Many nights I would take the Scotch my husband knew I was drinking, and the cigarettes he thought I’d quit and sit outside in the dark on a cold stone wall. I’d stare at the tired old house and untended, overgrown lot and feel trapped in a bleak and endless future.
“I’ll need to remove the rest of the nail and suture the tear.” The ER doctor examined my pinkie, lifting my hand to show me where the stitches would go. “Do you want to watch?”
My stomach lurched at the thought of the curved needle piercing flesh where the nail had been. I changed the subject.
“How long will it take for the nail to grow back?”
“Oh, months and months.” Behind the doctor, the nurse started cleaning the wound. “However, due to the damage to the nailbed, it may not be quite the same.”
Seeing my look of alarm, he added, “Don’t worry, it will be as strong as the one you have now, but it will always be a little different.”
It had been long after midnight before I could make a phone call from the sheriff’s substation where I was held. My fingerprints, photo, jewelry, shoes and belt had been taken, and I had convincingly failed the breath test. My husband had to wake a friend to drive him across town to fetch me. On the drive, he had time for his worry to change to anger. He didn’t speak to me all the way home, but the roar of his silent reproach was deafening. Our universe shifted at that moment; I was overwhelmed with relief.
The last Scotch of the dinner cruise had been my final drink. The court convicted me of drunk driving, fined me $1500, suspended my driver’s license, and ordered me to an eight-week alcohol-education program. Sheer force of will and stubborn pride kept me from drinking, but that effort took all my strength. I had no center of gravity, nothing but an empty spot where the alcohol had been. I filled the empty place by throwing myself into work – a perfect outlet for my nervous, panicky energy. I travelled constantly, taking cabs instead of renting cars. My hard work won me a promotion. I never mentioned the DUI.

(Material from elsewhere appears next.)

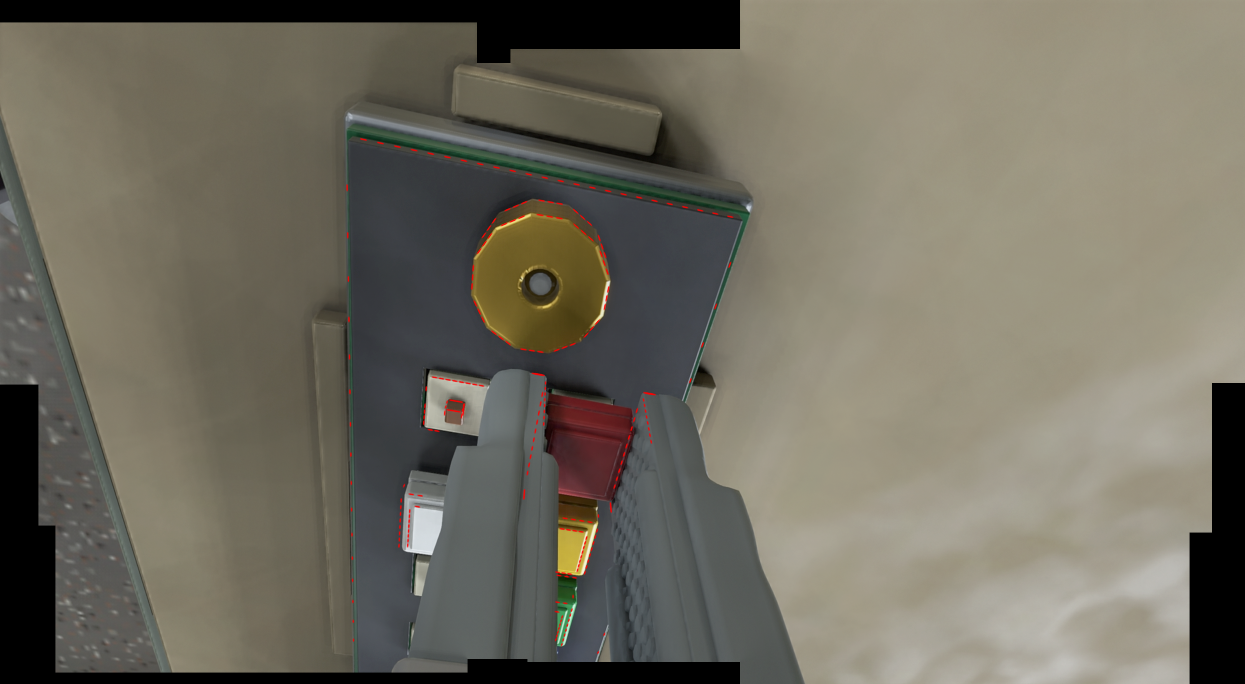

I managed to not drink but my marriage, built on a flawed foundation, fell apart. The last vestiges of an ordered home life spun out into space. One Friday that fall, my husband announced that he was leaving for the weekend and when he returned he would tell me if we were to stay married. He hadn’t returned when I left for the office Monday; by Monday evening, I’d had a tearful conversation with my empathetic boss, called the company health plan and checked myself into a 30-day rehabilitation program. I left home on Tuesday morning and never returned to the house or the marriage.
Today, the fingernail has grown back long and straight. But when I look through its translucence, I can see that the pale boundary of flesh where the quick meets the nail is jagged. It swoops and dips unevenly. The damaged tissue was cut away in the emergency room so the wound could heal.
Like the nail, my life has healed, too. My husband only knew how to handle an intoxicated wife. He never believed I could stay sober and refused to learn how to help me. Leaving my marriage took courage, but in order to mend, I needed to excise that painful, diseased flesh.
I’ve stitched together my tattered edges and let myself grow back in ways that have surprised and pleased me. I’ve slowly cultivated new friends who support and encourage me. My promotion was never questioned, and I’ve enjoyed the challenge of greater responsibility. Men have entered and exited my life without drama. I am still beset by doubt and fear, but the anxiety passes like a squall, revealing a limitless halcyon sea.